「Let It Be」と「Let It Go」の共通点から、ダイアトニックとノンダイアトニックコードの裏切りついて
「Let It Be」と「Let It Go」の共通点
たとえばビートルズの「Let It Be」の歌い出し
”When I find myself in times of trouble, Mother Mary comes to me ~ ”
何年か前に大ヒットしたアナと雪の女王の「Let It Go」のサビ
”ありのままの 姿見せるのよー”
この二つのフレーズを思い浮かべてみて、何か共通点に気付くだろうか?
この二つの曲のはタイトルが似ているだけじゃなくて、実はコード進行もとっても似ている。(比較のためにどちらもKey: C)
C G Am F
”When I find myself in times of trouble, Mother Mary come to me ~ ”
C G Am F
”ありのままの 姿見せるのよー”
この部分に関しては全く同じコード進行。
同じ伴奏でどっちも歌えるし、
”ありのままの Mother Mary comes to me ~”
と歌う事もできる。
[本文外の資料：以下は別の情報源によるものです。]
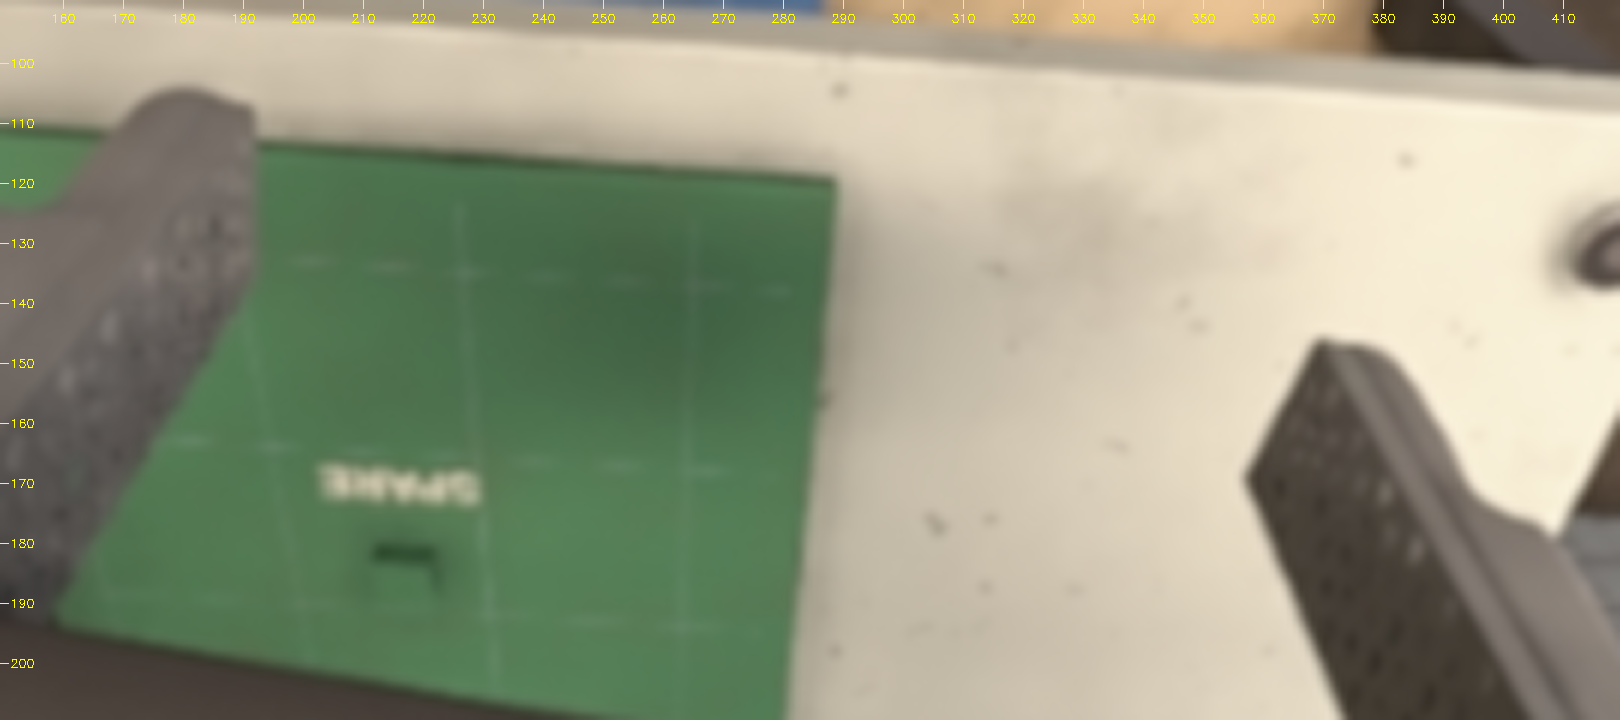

(ありのままのMother Maryというのが気になるけど)
そしてこのコード全てダイアトニックコードなのだ。
ダイアトニックコード
ダイアトニックコードというのは、知っている人も多いかもしれないけど、スケールの中の音だけで構成されている和音の事。
たとえばCメジャースケールのダイアトニックコードはこうなる。
(クリックで拡大画像)
Triad(トライアド)というのは3和音という意味で、4和音にすると全て7thコードになる。
「Let It Be」は曲の最初から最後までこのダイアトニックコードだけでできている。
それ以外のコードは一つも出て来ない。
完璧にダイアトニック的な曲だ。
でも「Let It Go」の方はそうはいかない。
サビの部分に一箇所面白いポイントがある。
C G Am F
ありのままの 姿見せるのよー
C G Am F
ありのままの 自分になるのー
C G Am F
何も 怖くない
Em E♭ F
風よ 吹け 少しも寒くないわ
ノンダイアトニックコード
E♭のコードはCメジャースケールのダイアトニックコードの中にはない。
本来なら(ダイアトニック的には)ここはAm7に行くはずなのに、E♭。
そうすればもっとスムーズに聴きやすくなるのに、E♭。
この唐突に出てきた違和感さえ感じるE♭こそが、ダイアトニックの壁を越えたノンダイアトニックコード(non diatonic chords、非ダイアトニックコードとも呼ぶ)なのだ。
ダイアトニックコードとノンダイアトニックコードの特徴
いろんな曲のコードを見ると、「Let It Be」のようにダイアトニックコードだけでできている曲が山ほどある事に気づくと思う。
ダイアトニックという一つの同じ世界の中で成り立っているので、確実に聴きやすく期待を裏切らない。
ところがノンダイアトニックコードが入ると、曲に違和感やサプライズ感が出てきて、その数が多ければ多いほど聴きやすさから離れていってしまう。
でも私は、曲を聴きながら思いがけずノンダイアトニックコードに出くわすと、
”えーそっちなのー?!そっち行くのー?!”
といつも軽く裏切られた気持ちになって嬉しい。
予想してない事が起こるとなんかテンションが上がる!
「Let It Be」みたいにキレイで穏やかになれるような曲も大好きだけど、たまにはもっともっと裏切られるのも悪くない。
ノンダイアトニックコードを使って、みんなを少し裏切ってみてはいかがだろう?